IIE has had a unique and longstanding role since its founding in 1919 in administering and managing key parts of international scholarship and exchange programs, under sponsored programs and cooperative agreements with various U.S. government agencies, foreign governments, private corporations and foundations. Since 1946, IIE has been the principal partner of the U.S. Department of State and its public affairs section, U.S. embassies, and bi-national commissions abroad in administering Fulbright grants for international study at both the pre-doctoral and post-doctoral levels. It also contracts with foreign governments to perform educational exchange services. A large contract with Brazil began winding down in fiscal 2016.
IIE operates 19 offices and affiliates, primarily internationally, to facilitate its exchange operations, supporting both student and faculty exchanges. Its headquarters are in New York City. IIE has a large and prestigious board, currently numbering about 45 trustees. There are no term limits.
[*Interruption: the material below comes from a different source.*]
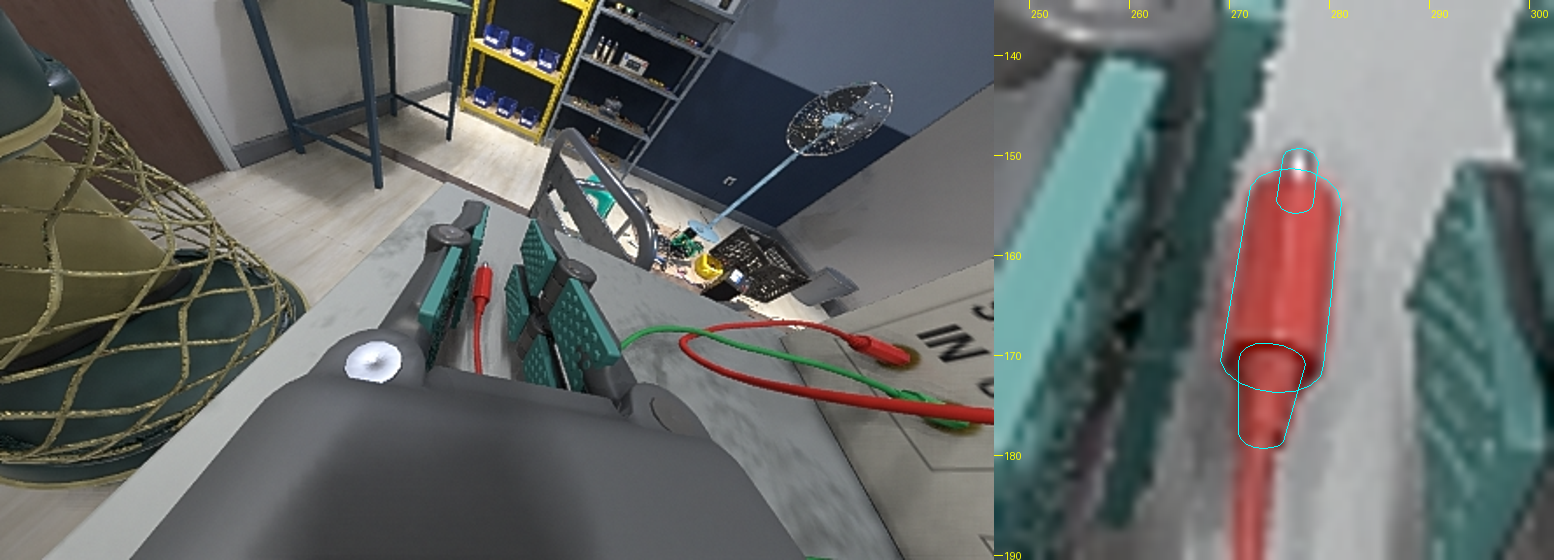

Senior staff is stable, with routine turn-over.
STRONG BALANCE SHEET RELATIVE TO DEBT
IIE's solid balance sheet liquidity relative to debt supports the rating. Available funds (AF) are defined by Fitch as unrestricted cash and investments less permanently restricted net assets. AF totaled $154 million at Sept. 30, 2015, the most current audit available. This represented a robust 494% of outstanding debt (about $30 million in bonds and non-cancellable operating leases), and a slimmer 18.6% of operating expenses ($832 million, which includes significant pass-through tuition and stipend funds).
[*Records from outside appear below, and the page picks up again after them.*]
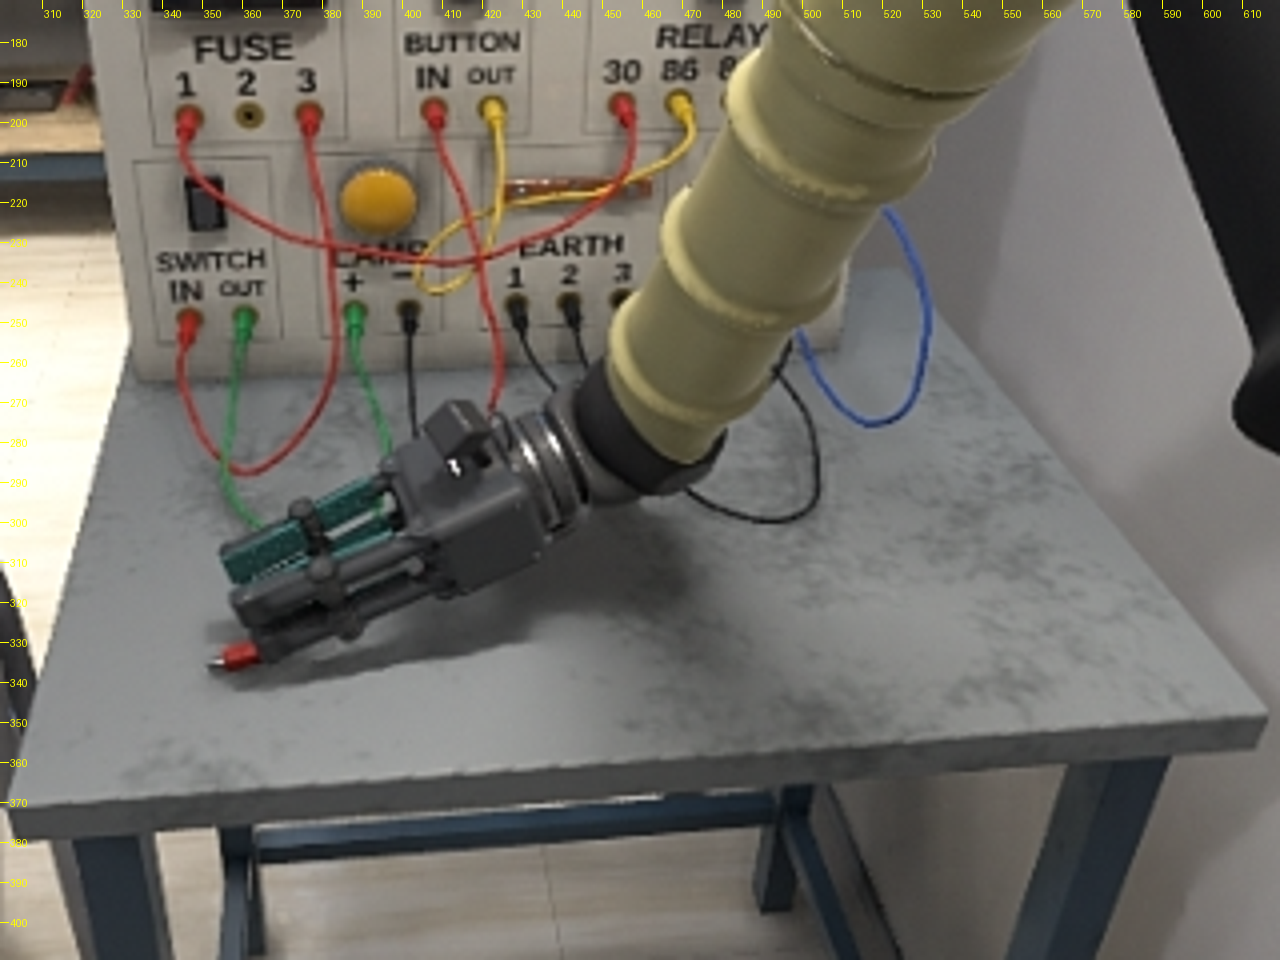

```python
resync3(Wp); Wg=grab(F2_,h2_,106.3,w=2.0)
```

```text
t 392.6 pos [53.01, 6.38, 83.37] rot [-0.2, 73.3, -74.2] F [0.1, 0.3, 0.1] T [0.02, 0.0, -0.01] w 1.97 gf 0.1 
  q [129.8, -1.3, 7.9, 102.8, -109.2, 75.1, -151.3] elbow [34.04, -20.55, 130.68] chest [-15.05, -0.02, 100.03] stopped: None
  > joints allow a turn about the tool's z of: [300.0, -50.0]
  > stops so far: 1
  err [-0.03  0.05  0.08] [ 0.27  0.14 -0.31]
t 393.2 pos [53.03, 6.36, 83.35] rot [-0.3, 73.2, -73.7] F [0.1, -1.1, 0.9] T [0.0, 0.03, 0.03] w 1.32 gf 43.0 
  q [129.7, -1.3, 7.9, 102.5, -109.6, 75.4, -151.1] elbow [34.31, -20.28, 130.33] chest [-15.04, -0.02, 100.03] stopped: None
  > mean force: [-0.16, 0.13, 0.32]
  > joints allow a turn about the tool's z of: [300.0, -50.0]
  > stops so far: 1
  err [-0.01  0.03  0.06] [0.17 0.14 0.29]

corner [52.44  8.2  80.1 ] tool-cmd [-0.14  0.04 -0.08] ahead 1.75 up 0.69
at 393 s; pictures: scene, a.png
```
Most of IIE's temporarily restricted net assets ($56.1 million at FYE 2015) are related to programs and are not routinely available for debt service. Thus, Fitch adjusts the fiscal 2015 AF calculation to $98 million, equal to 315% of outstanding debt and 11.8% of expenses. Fitch views these adjusted ratios as adequate for the 'AA-' rating category due to the strong coverage of bonded debt, and the nature of IIE's business model, which typically produces balanced budgetary/cash-based results and slim GAAP results.
SLIM OPERATING MARGINS
IIE historically produces slim or break-even GAAP operating margins, although those margins have been stronger in recent years. Fitch views this as typical for research institutes or organizations such as IIE with significant sponsored program revenue. Fiscal 2015 results, as adjusted by Fitch, were positive $12.5 million or 1.5% of operating revenues.
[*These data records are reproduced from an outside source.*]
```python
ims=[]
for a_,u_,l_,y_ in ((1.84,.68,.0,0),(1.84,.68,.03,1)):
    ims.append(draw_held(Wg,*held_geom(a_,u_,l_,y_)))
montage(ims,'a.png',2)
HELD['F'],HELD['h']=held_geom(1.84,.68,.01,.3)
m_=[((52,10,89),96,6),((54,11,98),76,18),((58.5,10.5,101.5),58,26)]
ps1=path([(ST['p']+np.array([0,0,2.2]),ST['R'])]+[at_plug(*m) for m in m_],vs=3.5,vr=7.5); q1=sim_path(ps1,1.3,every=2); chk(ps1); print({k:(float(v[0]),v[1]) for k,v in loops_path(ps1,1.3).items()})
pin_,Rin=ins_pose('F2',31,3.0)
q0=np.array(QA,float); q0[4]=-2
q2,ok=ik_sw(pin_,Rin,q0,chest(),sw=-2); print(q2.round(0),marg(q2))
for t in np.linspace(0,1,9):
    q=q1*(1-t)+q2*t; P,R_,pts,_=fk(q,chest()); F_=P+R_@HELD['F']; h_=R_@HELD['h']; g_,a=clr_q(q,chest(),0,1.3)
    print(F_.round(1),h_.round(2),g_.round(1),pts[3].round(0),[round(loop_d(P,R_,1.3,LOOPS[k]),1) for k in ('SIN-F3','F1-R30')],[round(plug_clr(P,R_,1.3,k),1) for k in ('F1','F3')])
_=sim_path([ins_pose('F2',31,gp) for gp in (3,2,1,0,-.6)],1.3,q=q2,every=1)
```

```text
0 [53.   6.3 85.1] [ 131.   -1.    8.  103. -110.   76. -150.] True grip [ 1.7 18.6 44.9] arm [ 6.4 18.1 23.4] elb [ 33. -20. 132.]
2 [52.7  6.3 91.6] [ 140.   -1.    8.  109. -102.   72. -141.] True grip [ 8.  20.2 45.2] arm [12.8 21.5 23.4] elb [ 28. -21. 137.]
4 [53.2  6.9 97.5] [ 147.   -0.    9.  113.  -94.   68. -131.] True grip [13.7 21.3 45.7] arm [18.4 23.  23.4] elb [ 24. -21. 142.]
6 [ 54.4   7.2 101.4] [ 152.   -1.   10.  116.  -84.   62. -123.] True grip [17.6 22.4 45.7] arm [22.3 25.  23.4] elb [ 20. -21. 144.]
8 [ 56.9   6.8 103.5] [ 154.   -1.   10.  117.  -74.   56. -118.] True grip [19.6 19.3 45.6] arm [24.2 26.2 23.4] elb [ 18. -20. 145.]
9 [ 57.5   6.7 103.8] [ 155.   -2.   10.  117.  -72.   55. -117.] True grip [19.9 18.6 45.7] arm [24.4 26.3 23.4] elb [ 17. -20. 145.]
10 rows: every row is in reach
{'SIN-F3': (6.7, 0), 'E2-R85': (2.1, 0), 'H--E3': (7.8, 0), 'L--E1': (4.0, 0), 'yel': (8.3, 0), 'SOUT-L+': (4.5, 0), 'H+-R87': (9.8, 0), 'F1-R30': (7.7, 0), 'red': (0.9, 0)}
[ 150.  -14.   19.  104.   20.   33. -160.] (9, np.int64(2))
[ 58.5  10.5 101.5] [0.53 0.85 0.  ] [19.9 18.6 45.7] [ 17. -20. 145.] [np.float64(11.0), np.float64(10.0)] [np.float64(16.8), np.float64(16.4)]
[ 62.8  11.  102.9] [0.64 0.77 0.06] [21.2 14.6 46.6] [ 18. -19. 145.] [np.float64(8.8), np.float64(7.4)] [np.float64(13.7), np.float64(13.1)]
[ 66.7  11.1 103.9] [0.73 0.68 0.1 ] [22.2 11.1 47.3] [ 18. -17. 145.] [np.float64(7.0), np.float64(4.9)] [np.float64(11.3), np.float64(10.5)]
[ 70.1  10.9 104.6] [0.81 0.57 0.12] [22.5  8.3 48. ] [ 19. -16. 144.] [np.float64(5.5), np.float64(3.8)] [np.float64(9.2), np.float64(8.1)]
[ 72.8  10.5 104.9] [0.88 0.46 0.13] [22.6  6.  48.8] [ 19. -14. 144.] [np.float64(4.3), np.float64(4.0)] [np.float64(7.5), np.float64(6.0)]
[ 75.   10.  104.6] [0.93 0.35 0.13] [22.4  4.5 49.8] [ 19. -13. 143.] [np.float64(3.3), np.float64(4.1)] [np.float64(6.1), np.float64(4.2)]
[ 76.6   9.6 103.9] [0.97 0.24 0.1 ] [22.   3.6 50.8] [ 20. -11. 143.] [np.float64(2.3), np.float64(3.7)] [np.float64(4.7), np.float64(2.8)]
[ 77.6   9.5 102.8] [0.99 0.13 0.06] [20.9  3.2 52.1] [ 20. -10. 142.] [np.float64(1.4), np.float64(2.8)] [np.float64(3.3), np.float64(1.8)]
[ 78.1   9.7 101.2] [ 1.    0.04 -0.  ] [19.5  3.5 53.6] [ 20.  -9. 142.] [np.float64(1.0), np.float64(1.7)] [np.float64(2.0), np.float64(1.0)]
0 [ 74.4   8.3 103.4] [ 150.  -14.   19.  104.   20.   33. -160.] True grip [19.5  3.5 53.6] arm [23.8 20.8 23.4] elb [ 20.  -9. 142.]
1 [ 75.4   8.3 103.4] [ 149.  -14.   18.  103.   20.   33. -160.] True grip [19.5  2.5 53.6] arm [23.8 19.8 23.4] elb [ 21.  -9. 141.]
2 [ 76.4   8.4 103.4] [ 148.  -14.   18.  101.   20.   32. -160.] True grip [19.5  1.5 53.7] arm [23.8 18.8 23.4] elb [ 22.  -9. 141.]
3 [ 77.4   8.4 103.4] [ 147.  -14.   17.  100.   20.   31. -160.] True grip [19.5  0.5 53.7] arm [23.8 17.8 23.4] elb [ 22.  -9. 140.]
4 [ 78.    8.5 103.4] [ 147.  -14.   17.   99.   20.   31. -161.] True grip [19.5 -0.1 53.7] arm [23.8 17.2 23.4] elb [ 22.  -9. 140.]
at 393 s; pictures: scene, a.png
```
Management estimates for the fiscal year ending Sept. 30, 2016 are closer to break-even. These results compare to a 1.7% margin in fiscal 2014, 2.4% in fiscal 2013, and 0.1% in fiscal 2012. The institute reports that the fiscal 2017 budget (which includes depreciation expense) could include some use of reserves for fundraising expenses.
IIE's revenue base is highly concentrated, with sponsored program or contract revenues typically accounting for nearly 98% of unrestricted revenues. Fundraising is not a major revenue component of IIE. Funding comes from multiple agencies and programs. Total sponsored program revenue increased from about $412 million in 2013 to $832 in fiscal 2015, and is estimated to be closer to $580 million in fiscal 2016.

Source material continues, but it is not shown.